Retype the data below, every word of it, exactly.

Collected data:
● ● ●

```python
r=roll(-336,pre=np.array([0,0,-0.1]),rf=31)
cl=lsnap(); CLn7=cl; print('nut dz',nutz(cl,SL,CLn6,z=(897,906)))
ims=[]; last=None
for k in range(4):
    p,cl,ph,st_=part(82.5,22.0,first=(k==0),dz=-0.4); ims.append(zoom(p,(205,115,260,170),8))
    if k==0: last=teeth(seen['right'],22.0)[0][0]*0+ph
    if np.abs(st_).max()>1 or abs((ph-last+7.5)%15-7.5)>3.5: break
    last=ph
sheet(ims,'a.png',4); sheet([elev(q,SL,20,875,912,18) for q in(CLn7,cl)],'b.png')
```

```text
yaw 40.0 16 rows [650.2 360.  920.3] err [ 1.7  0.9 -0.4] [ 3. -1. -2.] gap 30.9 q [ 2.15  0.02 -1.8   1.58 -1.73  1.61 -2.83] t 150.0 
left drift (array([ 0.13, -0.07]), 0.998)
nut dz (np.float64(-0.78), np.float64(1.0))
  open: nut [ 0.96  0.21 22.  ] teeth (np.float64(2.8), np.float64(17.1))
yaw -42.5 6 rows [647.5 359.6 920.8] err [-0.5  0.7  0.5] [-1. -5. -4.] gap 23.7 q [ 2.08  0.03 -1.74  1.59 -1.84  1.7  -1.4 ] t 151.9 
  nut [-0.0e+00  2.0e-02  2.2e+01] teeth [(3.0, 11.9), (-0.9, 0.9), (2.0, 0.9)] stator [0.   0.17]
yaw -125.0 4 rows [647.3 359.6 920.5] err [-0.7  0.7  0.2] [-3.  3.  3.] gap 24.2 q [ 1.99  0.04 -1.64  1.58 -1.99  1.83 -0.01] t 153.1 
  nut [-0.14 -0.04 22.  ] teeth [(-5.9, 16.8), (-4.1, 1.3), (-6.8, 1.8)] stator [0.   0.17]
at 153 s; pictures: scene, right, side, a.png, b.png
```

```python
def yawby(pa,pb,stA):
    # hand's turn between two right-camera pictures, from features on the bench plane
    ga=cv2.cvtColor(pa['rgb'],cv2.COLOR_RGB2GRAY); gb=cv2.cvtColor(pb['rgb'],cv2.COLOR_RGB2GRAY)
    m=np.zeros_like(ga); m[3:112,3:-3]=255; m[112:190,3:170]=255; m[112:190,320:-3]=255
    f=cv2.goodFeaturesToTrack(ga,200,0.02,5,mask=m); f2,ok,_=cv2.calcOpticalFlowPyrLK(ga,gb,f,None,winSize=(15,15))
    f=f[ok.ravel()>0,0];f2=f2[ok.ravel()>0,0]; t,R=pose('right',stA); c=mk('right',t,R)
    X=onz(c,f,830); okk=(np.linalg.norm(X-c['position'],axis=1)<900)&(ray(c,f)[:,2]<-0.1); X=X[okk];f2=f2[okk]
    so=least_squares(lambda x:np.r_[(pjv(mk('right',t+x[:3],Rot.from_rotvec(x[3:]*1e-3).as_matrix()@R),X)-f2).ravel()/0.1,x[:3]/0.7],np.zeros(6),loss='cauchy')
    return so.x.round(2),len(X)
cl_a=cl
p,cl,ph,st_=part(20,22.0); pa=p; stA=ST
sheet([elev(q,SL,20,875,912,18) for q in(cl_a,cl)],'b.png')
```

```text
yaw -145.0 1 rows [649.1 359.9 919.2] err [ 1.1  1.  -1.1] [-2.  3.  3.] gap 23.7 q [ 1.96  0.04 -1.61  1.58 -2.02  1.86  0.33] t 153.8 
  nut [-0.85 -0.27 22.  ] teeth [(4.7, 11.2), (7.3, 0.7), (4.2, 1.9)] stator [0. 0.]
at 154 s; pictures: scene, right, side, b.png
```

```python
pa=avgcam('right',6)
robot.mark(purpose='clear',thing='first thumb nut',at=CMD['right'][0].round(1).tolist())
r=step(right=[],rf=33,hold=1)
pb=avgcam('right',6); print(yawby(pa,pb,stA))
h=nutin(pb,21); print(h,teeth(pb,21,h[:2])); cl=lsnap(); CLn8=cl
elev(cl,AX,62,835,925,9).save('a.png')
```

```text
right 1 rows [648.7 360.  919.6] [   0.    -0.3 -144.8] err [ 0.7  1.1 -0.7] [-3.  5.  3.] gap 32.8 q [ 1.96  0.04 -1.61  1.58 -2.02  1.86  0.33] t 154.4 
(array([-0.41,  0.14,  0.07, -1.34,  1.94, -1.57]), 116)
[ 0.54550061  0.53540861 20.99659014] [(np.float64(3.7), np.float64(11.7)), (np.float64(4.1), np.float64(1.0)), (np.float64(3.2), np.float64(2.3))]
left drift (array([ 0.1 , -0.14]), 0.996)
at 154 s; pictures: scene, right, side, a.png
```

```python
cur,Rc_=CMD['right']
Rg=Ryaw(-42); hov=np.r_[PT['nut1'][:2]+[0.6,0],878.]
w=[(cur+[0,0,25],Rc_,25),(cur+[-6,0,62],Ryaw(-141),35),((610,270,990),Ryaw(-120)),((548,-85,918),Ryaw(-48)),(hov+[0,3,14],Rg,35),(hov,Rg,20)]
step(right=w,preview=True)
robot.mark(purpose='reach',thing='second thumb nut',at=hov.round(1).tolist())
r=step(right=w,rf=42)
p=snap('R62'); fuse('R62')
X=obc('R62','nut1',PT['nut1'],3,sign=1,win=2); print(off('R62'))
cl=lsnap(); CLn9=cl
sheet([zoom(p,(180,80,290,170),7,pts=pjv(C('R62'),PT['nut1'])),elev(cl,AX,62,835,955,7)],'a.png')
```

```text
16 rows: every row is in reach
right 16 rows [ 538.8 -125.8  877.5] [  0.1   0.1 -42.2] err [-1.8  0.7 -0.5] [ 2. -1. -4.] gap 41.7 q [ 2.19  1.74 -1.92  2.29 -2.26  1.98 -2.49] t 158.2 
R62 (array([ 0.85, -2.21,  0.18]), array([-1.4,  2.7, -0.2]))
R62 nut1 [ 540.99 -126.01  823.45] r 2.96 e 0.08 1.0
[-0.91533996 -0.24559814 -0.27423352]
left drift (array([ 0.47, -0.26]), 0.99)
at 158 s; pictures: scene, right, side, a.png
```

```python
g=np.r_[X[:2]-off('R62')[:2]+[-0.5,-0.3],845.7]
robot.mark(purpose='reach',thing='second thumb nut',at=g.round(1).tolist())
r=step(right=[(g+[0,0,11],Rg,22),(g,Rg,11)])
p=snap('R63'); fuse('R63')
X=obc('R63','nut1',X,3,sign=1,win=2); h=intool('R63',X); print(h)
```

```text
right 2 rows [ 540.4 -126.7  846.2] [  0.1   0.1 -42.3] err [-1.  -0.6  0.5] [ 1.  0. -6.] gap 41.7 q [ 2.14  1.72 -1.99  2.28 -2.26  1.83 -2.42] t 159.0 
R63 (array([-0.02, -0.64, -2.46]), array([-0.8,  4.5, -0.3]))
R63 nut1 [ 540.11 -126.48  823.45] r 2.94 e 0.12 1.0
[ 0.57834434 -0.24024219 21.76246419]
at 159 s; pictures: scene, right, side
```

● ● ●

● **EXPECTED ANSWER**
```python
r=roll(-336,pre=np.array([0,0,-0.1]),rf=31)
cl=lsnap(); CLn7=cl; print('nut dz',nutz(cl,SL,CLn6,z=(897,906)))
ims=[]; last=None
for k in range(4):
    p,cl,ph,st_=part(82.5,22.0,first=(k==0),dz=-0.4); ims.append(zoom(p,(205,115,260,170),8))
    if k==0: last=teeth(seen['right'],22.0)[0][0]*0+ph
    if np.abs(st_).max()>1 or abs((ph-last+7.5)%15-7.5)>3.5: break
    last=ph
sheet(ims,'a.png',4); sheet([elev(q,SL,20,875,912,18) for q in(CLn7,cl)],'b.png')
```

```text
yaw 40.0 16 rows [650.2 360.  920.3] err [ 1.7  0.9 -0.4] [ 3. -1. -2.] gap 30.9 q [ 2.15  0.02 -1.8   1.58 -1.73  1.61 -2.83] t 150.0 
left drift (array([ 0.13, -0.07]), 0.998)
nut dz (np.float64(-0.78), np.float64(1.0))
  open: nut [ 0.96  0.21 22.  ] teeth (np.float64(2.8), np.float64(17.1))
yaw -42.5 6 rows [647.5 359.6 920.8] err [-0.5  0.7  0.5] [-1. -5. -4.] gap 23.7 q [ 2.08  0.03 -1.74  1.59 -1.84  1.7  -1.4 ] t 151.9 
  nut [-0.0e+00  2.0e-02  2.2e+01] teeth [(3.0, 11.9), (-0.9, 0.9), (2.0, 0.9)] stator [0.   0.17]
yaw -125.0 4 rows [647.3 359.6 920.5] err [-0.7  0.7  0.2] [-3.  3.  3.] gap 24.2 q [ 1.99  0.04 -1.64  1.58 -1.99  1.83 -0.01] t 153.1 
  nut [-0.14 -0.04 22.  ] teeth [(-5.9, 16.8), (-4.1, 1.3), (-6.8, 1.8)] stator [0.   0.17]
at 153 s; pictures: scene, right, side, a.png, b.png
```

```python
def yawby(pa,pb,stA):
    # hand's turn between two right-camera pictures, from features on the bench plane
    ga=cv2.cvtColor(pa['rgb'],cv2.COLOR_RGB2GRAY); gb=cv2.cvtColor(pb['rgb'],cv2.COLOR_RGB2GRAY)
    m=np.zeros_like(ga); m[3:112,3:-3]=255; m[112:190,3:170]=255; m[112:190,320:-3]=255
    f=cv2.goodFeaturesToTrack(ga,200,0.02,5,mask=m); f2,ok,_=cv2.calcOpticalFlowPyrLK(ga,gb,f,None,winSize=(15,15))
    f=f[ok.ravel()>0,0];f2=f2[ok.ravel()>0,0]; t,R=pose('right',stA); c=mk('right',t,R)
    X=onz(c,f,830); okk=(np.linalg.norm(X-c['position'],axis=1)<900)&(ray(c,f)[:,2]<-0.1); X=X[okk];f2=f2[okk]
    so=least_squares(lambda x:np.r_[(pjv(mk('right',t+x[:3],Rot.from_rotvec(x[3:]*1e-3).as_matrix()@R),X)-f2).ravel()/0.1,x[:3]/0.7],np.zeros(6),loss='cauchy')
    return so.x.round(2),len(X)
cl_a=cl
p,cl,ph,st_=part(20,22.0); pa=p; stA=ST
sheet([elev(q,SL,20,875,912,18) for q in(cl_a,cl)],'b.png')
```

```text
yaw -145.0 1 rows [649.1 359.9 919.2] err [ 1.1  1.  -1.1] [-2.  3.  3.] gap 23.7 q [ 1.96  0.04 -1.61  1.58 -2.02  1.86  0.33] t 153.8 
  nut [-0.85 -0.27 22.  ] teeth [(4.7, 11.2), (7.3, 0.7), (4.2, 1.9)] stator [0. 0.]
at 154 s; pictures: scene, right, side, b.png
```

```python
pa=avgcam('right',6)
robot.mark(purpose='clear',thing='first thumb nut',at=CMD['right'][0].round(1).tolist())
r=step(right=[],rf=33,hold=1)
pb=avgcam('right',6); print(yawby(pa,pb,stA))
h=nutin(pb,21); print(h,teeth(pb,21,h[:2])); cl=lsnap(); CLn8=cl
elev(cl,AX,62,835,925,9).save('a.png')
```

```text
right 1 rows [648.7 360.  919.6] [   0.    -0.3 -144.8] err [ 0.7  1.1 -0.7] [-3.  5.  3.] gap 32.8 q [ 1.96  0.04 -1.61  1.58 -2.02  1.86  0.33] t 154.4 
(array([-0.41,  0.14,  0.07, -1.34,  1.94, -1.57]), 116)
[ 0.54550061  0.53540861 20.99659014] [(np.float64(3.7), np.float64(11.7)), (np.float64(4.1), np.float64(1.0)), (np.float64(3.2), np.float64(2.3))]
left drift (array([ 0.1 , -0.14]), 0.996)
at 154 s; pictures: scene, right, side, a.png
```

```python
cur,Rc_=CMD['right']
Rg=Ryaw(-42); hov=np.r_[PT['nut1'][:2]+[0.6,0],878.]
w=[(cur+[0,0,25],Rc_,25),(cur+[-6,0,62],Ryaw(-141),35),((610,270,990),Ryaw(-120)),((548,-85,918),Ryaw(-48)),(hov+[0,3,14],Rg,35),(hov,Rg,20)]
step(right=w,preview=True)
robot.mark(purpose='reach',thing='second thumb nut',at=hov.round(1).tolist())
r=step(right=w,rf=42)
p=snap('R62'); fuse('R62')
X=obc('R62','nut1',PT['nut1'],3,sign=1,win=2); print(off('R62'))
cl=lsnap(); CLn9=cl
sheet([zoom(p,(180,80,290,170),7,pts=pjv(C('R62'),PT['nut1'])),elev(cl,AX,62,835,955,7)],'a.png')
```

```text
16 rows: every row is in reach
right 16 rows [ 538.8 -125.8  877.5] [  0.1   0.1 -42.2] err [-1.8  0.7 -0.5] [ 2. -1. -4.] gap 41.7 q [ 2.19  1.74 -1.92  2.29 -2.26  1.98 -2.49] t 158.2 
R62 (array([ 0.85, -2.21,  0.18]), array([-1.4,  2.7, -0.2]))
R62 nut1 [ 540.99 -126.01  823.45] r 2.96 e 0.08 1.0
[-0.91533996 -0.24559814 -0.27423352]
left drift (array([ 0.47, -0.26]), 0.99)
at 158 s; pictures: scene, right, side, a.png
```

```python
g=np.r_[X[:2]-off('R62')[:2]+[-0.5,-0.3],845.7]
robot.mark(purpose='reach',thing='second thumb nut',at=g.round(1).tolist())
r=step(right=[(g+[0,0,11],Rg,22),(g,Rg,11)])
p=snap('R63'); fuse('R63')
X=obc('R63','nut1',X,3,sign=1,win=2); h=intool('R63',X); print(h)
```

```text
right 2 rows [ 540.4 -126.7  846.2] [  0.1   0.1 -42.3] err [-1.  -0.6  0.5] [ 1.  0. -6.] gap 41.7 q [ 2.14  1.72 -1.99  2.28 -2.26  1.83 -2.42] t 159.0 
R63 (array([-0.02, -0.64, -2.46]), array([-0.8,  4.5, -0.3]))
R63 nut1 [ 540.11 -126.48  823.45] r 2.94 e 0.12 1.0
[ 0.57834434 -0.24024219 21.76246419]
at 159 s; pictures: scene, right, side
```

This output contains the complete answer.